One of the most feared complications of percutaneous coronary interventions is coronary artery dissection. Rarely, such dissections can propagate into the ascending aorta, which may then require surgical intervention. We present the case of a 50-year-old patient with new-onset angina and two-vessel coronary artery disease who underwent percutaneous coronary intervention on the right coronary artery, complicated by an iatrogenic coronary dissection extending into the ascending aorta. A decision was taken to perform emergent cardiac surgery due to ongoing chest pain and the extent of the dissection. Computed tomography after surgery revealed no signs of aortic dissection with normal dimensions in all aortic segments. The patient was discharged home in a stable condition.

Keywords

iatrogenic dissection, percutaneous coronary intervention

Introduction

Coronary artery dissection during percutaneous coronary interventions (PCI) presents a complex and challenging scenario for clinicians, sometimes necessitating surgical intervention for resolution. The latter is especially valid in cases of coronary artery dissection extending to the aorta. While PCI has revolutionized the management of coronary artery disease, the occurrence of iatrogenic aortic dissection remains a rare but potentially life-threatening complication. This phenomenon encompasses a spectrum of clinical presentations ranging from asymptomatic cases to acute coronary syndromes and hemodynamic instability leading to cardiogenic shock and death. The decision-making process regarding the optimal management strategy requires a thorough understanding of the underlying pathophysiology, risk factors, diagnostic modalities, and available treatment options. In this case report, we aim to explore the current understanding, challenges, and advancements in the management of coronary artery dissection extending to the aorta during PCI, focusing on the indications and outcomes of surgical intervention in these complex cases.

Case report

A 50-year-old woman was admitted to a secondary hospital with a new onset of typical chest pain on exertion. Her overall condition was satisfactory with no pathologic findings on physical exam. Her blood pressure was 120/70 mmHg and her heart rate was 72 bpm. No significant ST-segment deviation on ECG was observed (Fig. 1) and conventional troponin was within reference ranges.

Figure 1.

ECG obtained on admission.

Transthoracic echocardiography (TTE) revealed a preserved left ventricular ejection fraction (59%), normal valve function, and no wall motion abnormalities (WMA). Her risk factors for coronary artery disease (CAD) were hypertension and hyperlipidemia. She did not report any family history of CAD or smoking. She had been taking a fixed combination of perindopril/indapamide/amlodipine 5/1.25/5 mg daily and levothyroxine 50 mcg due to underlying hypothyroidism. Although her GRACE score was low at 88, the patient was referred for coronary angiography due to the very typical angina symptoms. [1] Angiography revealed a 70% stenosis of the left circumflex (LCx) artery and a critical lesion in the middle segment of the right coronary artery (RCA) (Figs 2, 3) .

Figure 2.

A 30° caudal projection showing LCx with a 70% stenosis (white arrow).

Figure 3.

A 30° left anterior oblique (LAO) view of the RCA showing two critical stenoses from the proximal to the middle segment of the RCA (white arrows).

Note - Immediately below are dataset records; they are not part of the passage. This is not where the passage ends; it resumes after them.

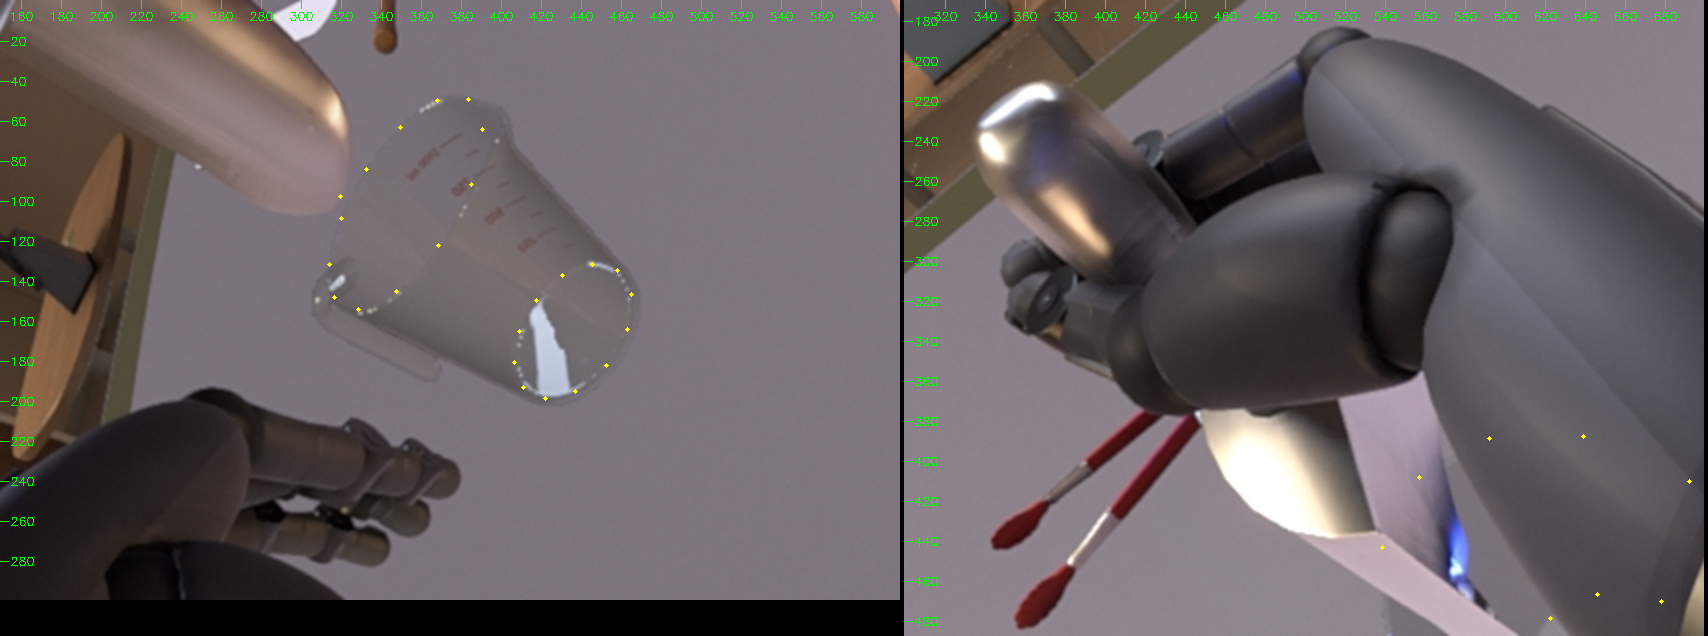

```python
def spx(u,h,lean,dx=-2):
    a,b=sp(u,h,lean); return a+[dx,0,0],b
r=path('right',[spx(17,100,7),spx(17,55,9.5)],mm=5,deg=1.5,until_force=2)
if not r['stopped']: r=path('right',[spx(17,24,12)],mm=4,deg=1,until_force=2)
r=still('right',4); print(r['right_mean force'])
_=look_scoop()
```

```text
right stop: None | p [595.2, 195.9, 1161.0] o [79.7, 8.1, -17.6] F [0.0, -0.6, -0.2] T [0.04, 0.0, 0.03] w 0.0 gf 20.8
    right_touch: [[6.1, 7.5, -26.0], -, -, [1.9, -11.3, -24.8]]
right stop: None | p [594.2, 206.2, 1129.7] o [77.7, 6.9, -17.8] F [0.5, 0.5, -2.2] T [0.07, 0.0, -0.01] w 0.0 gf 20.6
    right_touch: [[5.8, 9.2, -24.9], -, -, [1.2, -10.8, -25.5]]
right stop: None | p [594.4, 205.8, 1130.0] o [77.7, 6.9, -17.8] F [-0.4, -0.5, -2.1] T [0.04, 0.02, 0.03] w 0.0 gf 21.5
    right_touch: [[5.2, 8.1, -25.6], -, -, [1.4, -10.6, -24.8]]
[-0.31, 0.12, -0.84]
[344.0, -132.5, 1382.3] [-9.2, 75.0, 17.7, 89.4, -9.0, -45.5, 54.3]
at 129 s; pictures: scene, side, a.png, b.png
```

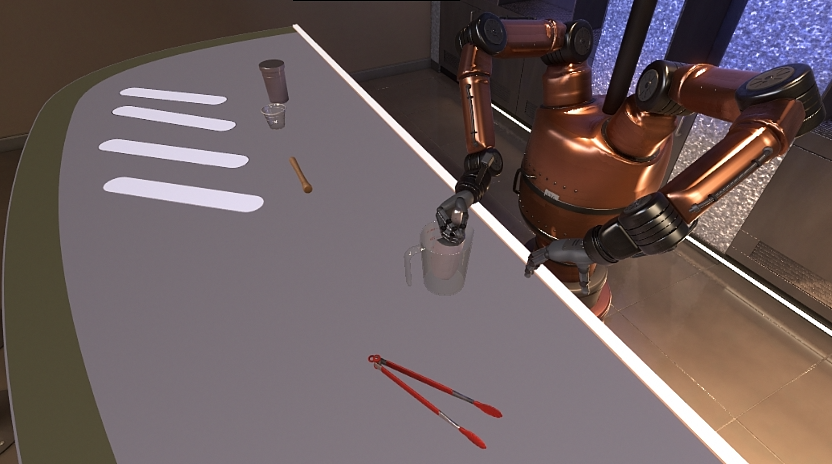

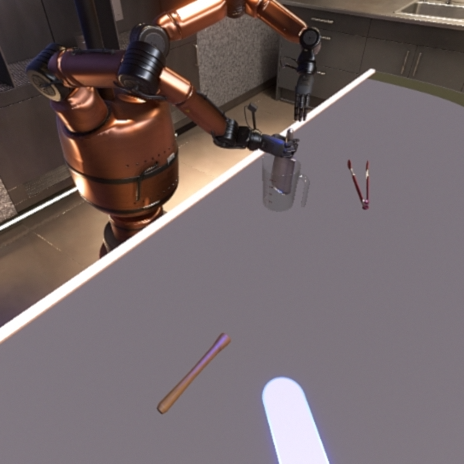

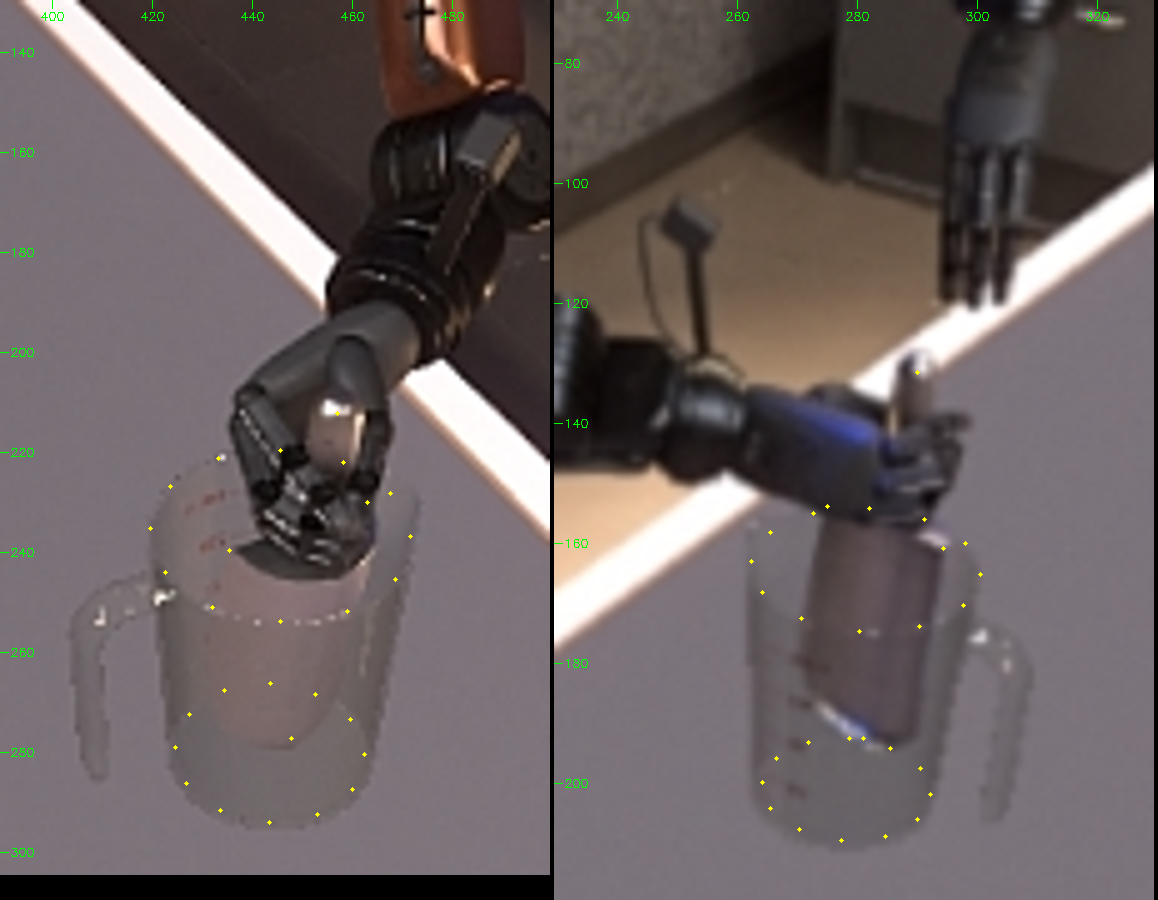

A decision was taken to perform PCI of the RCA. A Judkins right (JR) 3.5 guiding catheter was used to engage the RCA. Since there was difficulty crossing the lesion with a workhorse guidewire, a 1.5×10 mm balloon was used for better support. At this moment, the patient complained of chest pain and ST-segment elevations were observed on the ECG monitor. A small contrast injection showed dissection in the middle segment of RCA, starting from the proximal part (Fig. 4) . Fortunately, the guidewire now seemed to have crossed the lesion. However, when a second contrast injection was performed to check the position of the latter, a retrograde dissection was observed which extended to the right coronary cusp and ascending aorta (Fig. 5) .

Figure 4.

A dissection is seen from the proximal to the middle segment of the RCA (white arrow). There is minimal to no blood flow distal to the dissection (white arrowheads).

Figure 5.

The moment when the dissection extended proximally to the right aortic cusp (white arrow) is caught on fluoroscopy. The guidewire is placed distally in a right ventricular branch (white arrowhead).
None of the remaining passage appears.